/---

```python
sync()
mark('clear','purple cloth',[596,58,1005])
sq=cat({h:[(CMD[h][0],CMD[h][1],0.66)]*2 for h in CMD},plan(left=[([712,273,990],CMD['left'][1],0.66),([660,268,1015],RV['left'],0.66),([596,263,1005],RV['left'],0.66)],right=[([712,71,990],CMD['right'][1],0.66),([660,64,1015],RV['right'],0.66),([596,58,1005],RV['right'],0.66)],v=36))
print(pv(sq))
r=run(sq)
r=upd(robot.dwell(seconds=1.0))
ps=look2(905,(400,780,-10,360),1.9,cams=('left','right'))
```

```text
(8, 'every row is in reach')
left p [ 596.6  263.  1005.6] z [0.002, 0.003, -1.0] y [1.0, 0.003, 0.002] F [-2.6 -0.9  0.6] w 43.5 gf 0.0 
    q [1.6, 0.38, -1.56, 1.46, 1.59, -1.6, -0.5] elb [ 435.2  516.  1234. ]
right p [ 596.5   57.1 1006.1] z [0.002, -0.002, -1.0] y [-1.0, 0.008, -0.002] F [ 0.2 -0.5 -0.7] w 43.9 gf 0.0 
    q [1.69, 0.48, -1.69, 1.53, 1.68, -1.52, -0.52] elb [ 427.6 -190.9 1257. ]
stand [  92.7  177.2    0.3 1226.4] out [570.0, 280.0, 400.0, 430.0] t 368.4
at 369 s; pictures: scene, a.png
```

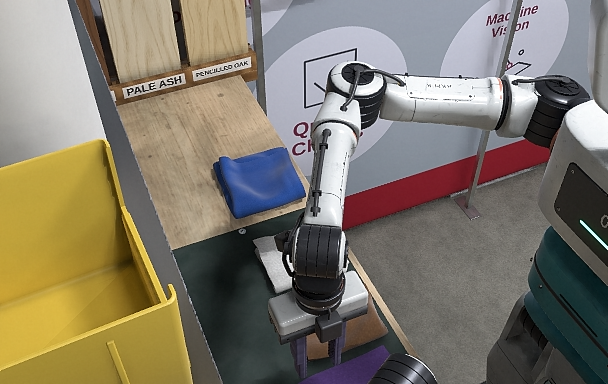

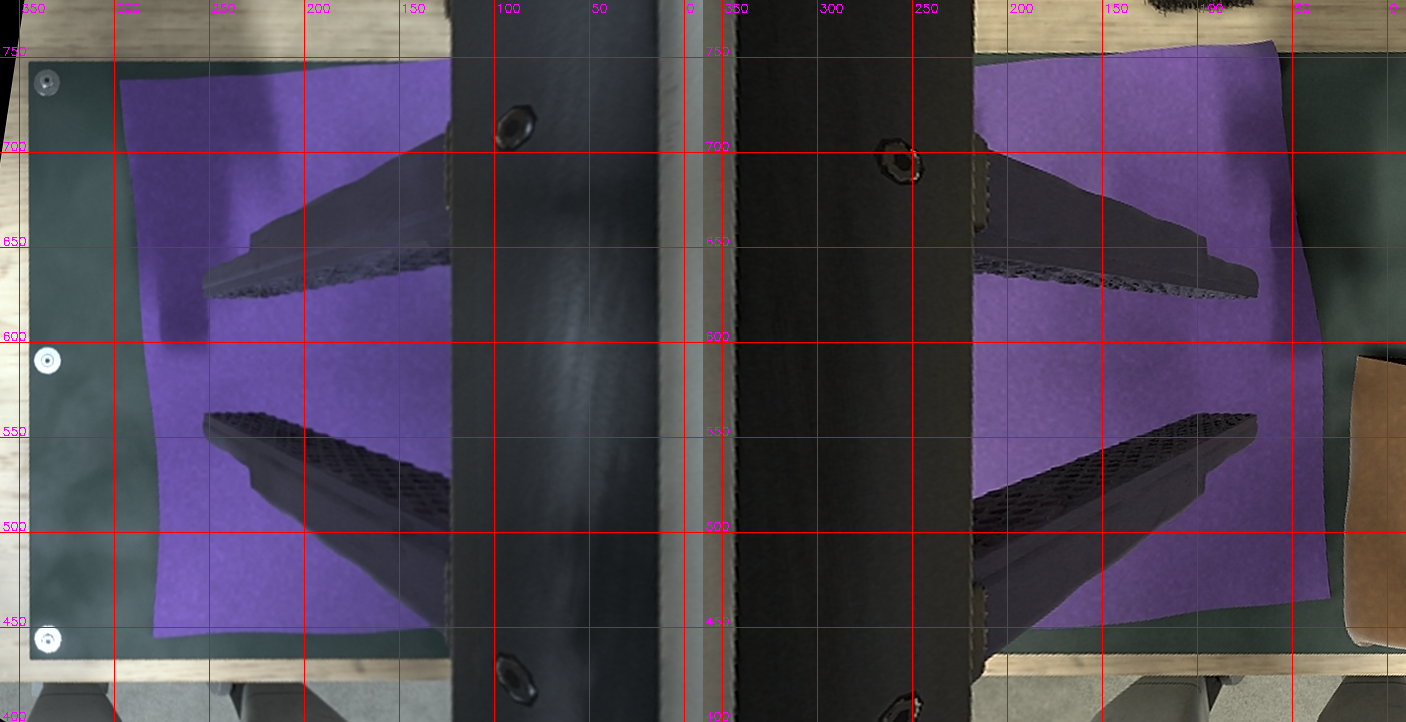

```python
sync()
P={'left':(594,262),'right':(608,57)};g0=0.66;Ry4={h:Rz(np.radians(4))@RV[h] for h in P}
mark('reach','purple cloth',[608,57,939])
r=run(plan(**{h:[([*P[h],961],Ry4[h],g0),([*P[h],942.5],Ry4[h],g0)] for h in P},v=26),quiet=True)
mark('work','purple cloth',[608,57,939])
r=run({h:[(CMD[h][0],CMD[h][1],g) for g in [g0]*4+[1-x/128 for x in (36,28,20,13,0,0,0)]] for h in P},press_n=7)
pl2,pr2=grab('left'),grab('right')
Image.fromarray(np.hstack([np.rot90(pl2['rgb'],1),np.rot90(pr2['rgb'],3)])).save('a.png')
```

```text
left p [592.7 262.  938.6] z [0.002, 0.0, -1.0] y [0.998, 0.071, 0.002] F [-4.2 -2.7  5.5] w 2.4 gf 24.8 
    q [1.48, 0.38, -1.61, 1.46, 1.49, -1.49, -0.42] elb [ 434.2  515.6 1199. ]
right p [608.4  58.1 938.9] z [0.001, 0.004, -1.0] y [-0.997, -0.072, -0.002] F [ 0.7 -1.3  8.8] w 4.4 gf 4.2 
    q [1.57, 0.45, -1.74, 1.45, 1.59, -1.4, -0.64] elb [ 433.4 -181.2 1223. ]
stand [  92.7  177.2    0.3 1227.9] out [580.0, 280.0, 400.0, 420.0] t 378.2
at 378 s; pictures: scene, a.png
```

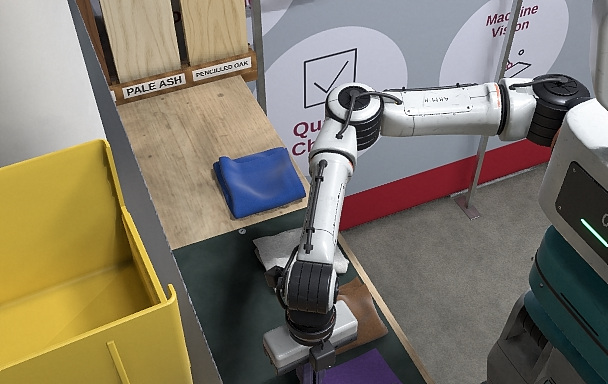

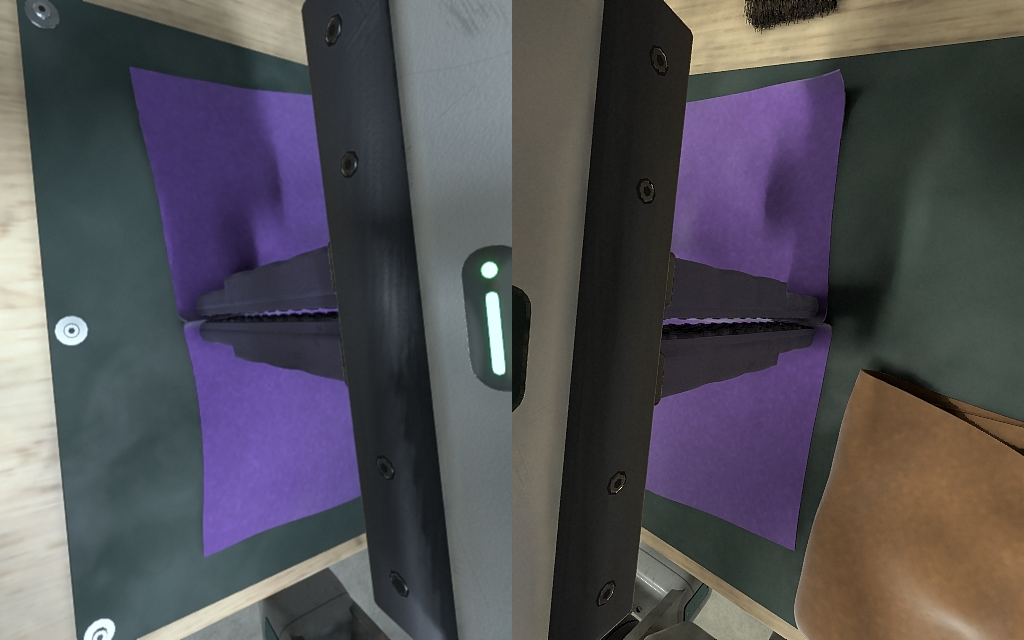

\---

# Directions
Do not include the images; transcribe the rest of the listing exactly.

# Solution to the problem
```python
sync()
mark('clear','purple cloth',[596,58,1005])
sq=cat({h:[(CMD[h][0],CMD[h][1],0.66)]*2 for h in CMD},plan(left=[([712,273,990],CMD['left'][1],0.66),([660,268,1015],RV['left'],0.66),([596,263,1005],RV['left'],0.66)],right=[([712,71,990],CMD['right'][1],0.66),([660,64,1015],RV['right'],0.66),([596,58,1005],RV['right'],0.66)],v=36))
print(pv(sq))
r=run(sq)
r=upd(robot.dwell(seconds=1.0))
ps=look2(905,(400,780,-10,360),1.9,cams=('left','right'))
```

```text
(8, 'every row is in reach')
left p [ 596.6  263.  1005.6] z [0.002, 0.003, -1.0] y [1.0, 0.003, 0.002] F [-2.6 -0.9  0.6] w 43.5 gf 0.0 
    q [1.6, 0.38, -1.56, 1.46, 1.59, -1.6, -0.5] elb [ 435.2  516.  1234. ]
right p [ 596.5   57.1 1006.1] z [0.002, -0.002, -1.0] y [-1.0, 0.008, -0.002] F [ 0.2 -0.5 -0.7] w 43.9 gf 0.0 
    q [1.69, 0.48, -1.69, 1.53, 1.68, -1.52, -0.52] elb [ 427.6 -190.9 1257. ]
stand [  92.7  177.2    0.3 1226.4] out [570.0, 280.0, 400.0, 430.0] t 368.4
at 369 s; pictures: scene, a.png
```



```python
sync()
P={'left':(594,262),'right':(608,57)};g0=0.66;Ry4={h:Rz(np.radians(4))@RV[h] for h in P}
mark('reach','purple cloth',[608,57,939])
r=run(plan(**{h:[([*P[h],961],Ry4[h],g0),([*P[h],942.5],Ry4[h],g0)] for h in P},v=26),quiet=True)
mark('work','purple cloth',[608,57,939])
r=run({h:[(CMD[h][0],CMD[h][1],g) for g in [g0]*4+[1-x/128 for x in (36,28,20,13,0,0,0)]] for h in P},press_n=7)
pl2,pr2=grab('left'),grab('right')
Image.fromarray(np.hstack([np.rot90(pl2['rgb'],1),np.rot90(pr2['rgb'],3)])).save('a.png')
```

```text
left p [592.7 262.  938.6] z [0.002, 0.0, -1.0] y [0.998, 0.071, 0.002] F [-4.2 -2.7  5.5] w 2.4 gf 24.8 
    q [1.48, 0.38, -1.61, 1.46, 1.49, -1.49, -0.42] elb [ 434.2  515.6 1199. ]
right p [608.4  58.1 938.9] z [0.001, 0.004, -1.0] y [-0.997, -0.072, -0.002] F [ 0.7 -1.3  8.8] w 4.4 gf 4.2 
    q [1.57, 0.45, -1.74, 1.45, 1.59, -1.4, -0.64] elb [ 433.4 -181.2 1223. ]
stand [  92.7  177.2    0.3 1227.9] out [580.0, 280.0, 400.0, 420.0] t 378.2
at 378 s; pictures: scene, a.png
```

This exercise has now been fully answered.